The first question is “Where will I get these records?” Perhaps in your previous work with deciding what you want to learn you noted a location already. But perhaps you don’t know where the record is located. For Upper South research, this website lists the numerous repositories available to aid you in your search. Our aim is to help you as much as possible find the records you are looking for by knowing where to look.
The second question is “How do I search these records?”. There are numerous ways to do this depending on your budget and available time. Certainly if you have time and money to do so, it’s great to visit the repository in person and do the searching yourself. Nothing beats putting your own two eyes on an original records. Another way is to reach out to the repository by phone, email or snail mail. Some repositories will do the search for you for a fee.
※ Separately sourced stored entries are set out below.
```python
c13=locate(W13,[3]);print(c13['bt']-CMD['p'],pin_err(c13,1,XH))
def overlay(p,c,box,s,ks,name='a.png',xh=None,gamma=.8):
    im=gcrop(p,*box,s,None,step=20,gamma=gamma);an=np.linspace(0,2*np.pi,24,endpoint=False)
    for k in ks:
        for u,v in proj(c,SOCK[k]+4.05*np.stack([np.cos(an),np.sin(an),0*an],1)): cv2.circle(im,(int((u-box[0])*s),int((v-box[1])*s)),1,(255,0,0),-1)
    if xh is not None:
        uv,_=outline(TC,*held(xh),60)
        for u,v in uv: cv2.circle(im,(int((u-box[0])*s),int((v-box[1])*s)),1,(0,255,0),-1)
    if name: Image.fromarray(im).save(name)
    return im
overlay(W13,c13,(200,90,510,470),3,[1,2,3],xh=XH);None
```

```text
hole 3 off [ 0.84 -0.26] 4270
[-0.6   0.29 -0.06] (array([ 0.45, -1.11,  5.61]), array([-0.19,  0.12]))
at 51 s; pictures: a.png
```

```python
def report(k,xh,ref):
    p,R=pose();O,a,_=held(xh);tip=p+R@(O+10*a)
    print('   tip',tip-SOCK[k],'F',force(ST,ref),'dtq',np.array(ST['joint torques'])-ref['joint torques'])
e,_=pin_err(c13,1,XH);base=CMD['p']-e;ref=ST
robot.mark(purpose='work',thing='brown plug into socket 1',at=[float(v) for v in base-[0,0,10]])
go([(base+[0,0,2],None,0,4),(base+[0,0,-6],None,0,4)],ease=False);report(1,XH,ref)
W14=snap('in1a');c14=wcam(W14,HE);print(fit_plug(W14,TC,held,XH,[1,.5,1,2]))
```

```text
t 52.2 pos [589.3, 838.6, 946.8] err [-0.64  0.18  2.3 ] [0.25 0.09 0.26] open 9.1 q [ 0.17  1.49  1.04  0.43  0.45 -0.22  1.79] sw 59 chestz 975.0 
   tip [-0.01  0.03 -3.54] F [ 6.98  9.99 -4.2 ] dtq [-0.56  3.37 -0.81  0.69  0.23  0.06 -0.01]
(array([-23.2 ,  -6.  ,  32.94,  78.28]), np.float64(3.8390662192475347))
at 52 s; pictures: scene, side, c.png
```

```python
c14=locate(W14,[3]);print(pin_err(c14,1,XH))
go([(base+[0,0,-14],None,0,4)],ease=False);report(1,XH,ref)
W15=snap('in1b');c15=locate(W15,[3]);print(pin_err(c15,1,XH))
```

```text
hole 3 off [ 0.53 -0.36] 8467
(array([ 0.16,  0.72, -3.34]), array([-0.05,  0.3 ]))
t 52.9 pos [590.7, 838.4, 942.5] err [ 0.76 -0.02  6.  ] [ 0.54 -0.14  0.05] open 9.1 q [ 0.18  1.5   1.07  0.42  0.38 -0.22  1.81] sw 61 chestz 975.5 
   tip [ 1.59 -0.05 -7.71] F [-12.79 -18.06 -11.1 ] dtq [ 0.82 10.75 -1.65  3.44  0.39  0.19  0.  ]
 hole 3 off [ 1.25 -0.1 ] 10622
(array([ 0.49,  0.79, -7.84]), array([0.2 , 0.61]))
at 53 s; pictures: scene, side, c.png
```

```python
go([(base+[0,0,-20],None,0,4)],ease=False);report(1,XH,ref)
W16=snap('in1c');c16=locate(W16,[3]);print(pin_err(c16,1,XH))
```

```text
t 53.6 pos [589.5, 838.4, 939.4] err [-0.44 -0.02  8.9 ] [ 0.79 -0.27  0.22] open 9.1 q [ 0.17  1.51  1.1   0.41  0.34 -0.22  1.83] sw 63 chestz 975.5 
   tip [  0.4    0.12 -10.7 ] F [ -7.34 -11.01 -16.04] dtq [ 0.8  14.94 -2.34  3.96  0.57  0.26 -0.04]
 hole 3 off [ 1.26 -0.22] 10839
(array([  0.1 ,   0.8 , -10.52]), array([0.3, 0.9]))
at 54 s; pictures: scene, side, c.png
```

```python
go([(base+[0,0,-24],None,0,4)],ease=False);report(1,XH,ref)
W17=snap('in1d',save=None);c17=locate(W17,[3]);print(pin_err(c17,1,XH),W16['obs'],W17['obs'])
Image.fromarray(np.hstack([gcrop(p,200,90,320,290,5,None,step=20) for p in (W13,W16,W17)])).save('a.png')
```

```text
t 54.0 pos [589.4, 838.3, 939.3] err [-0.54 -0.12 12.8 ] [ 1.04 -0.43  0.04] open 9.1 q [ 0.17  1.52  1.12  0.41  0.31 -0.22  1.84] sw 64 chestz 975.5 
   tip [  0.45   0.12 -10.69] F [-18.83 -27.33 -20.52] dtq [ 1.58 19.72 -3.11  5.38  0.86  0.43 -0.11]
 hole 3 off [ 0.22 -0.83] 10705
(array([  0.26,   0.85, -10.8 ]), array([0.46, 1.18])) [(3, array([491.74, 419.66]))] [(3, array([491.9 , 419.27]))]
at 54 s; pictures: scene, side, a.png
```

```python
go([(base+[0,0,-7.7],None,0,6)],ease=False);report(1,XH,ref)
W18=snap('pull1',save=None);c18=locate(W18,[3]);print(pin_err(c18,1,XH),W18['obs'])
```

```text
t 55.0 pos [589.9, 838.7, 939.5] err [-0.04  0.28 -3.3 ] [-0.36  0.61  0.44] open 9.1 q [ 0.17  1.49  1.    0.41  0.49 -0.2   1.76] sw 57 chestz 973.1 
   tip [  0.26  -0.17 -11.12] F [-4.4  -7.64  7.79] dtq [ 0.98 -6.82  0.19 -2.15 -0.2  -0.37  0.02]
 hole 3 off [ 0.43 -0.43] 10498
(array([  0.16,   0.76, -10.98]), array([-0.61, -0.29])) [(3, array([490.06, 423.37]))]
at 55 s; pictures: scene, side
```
If you’re luck they will do it free of charge.
Also consider all the ways that you can get to that original document. Thankfully the Internet is making it a lot easier to look at documents online. The two issues you might find with that is the quality of the scan and the quality of any transcriptions. Do your own transcription as much as possible.
Some other issues to consider: when looking through a record look around at other surnames. They might be related. If you’re not sure, write down the information anyway. Later on you may discover this to be true. Remember that dates aren’t always exact, so sometimes looking through a range of dates will yield better results. The same applies to locations. You will learn that boundaries change over time. Looking over a broader geographic location sometimes yields better results as well.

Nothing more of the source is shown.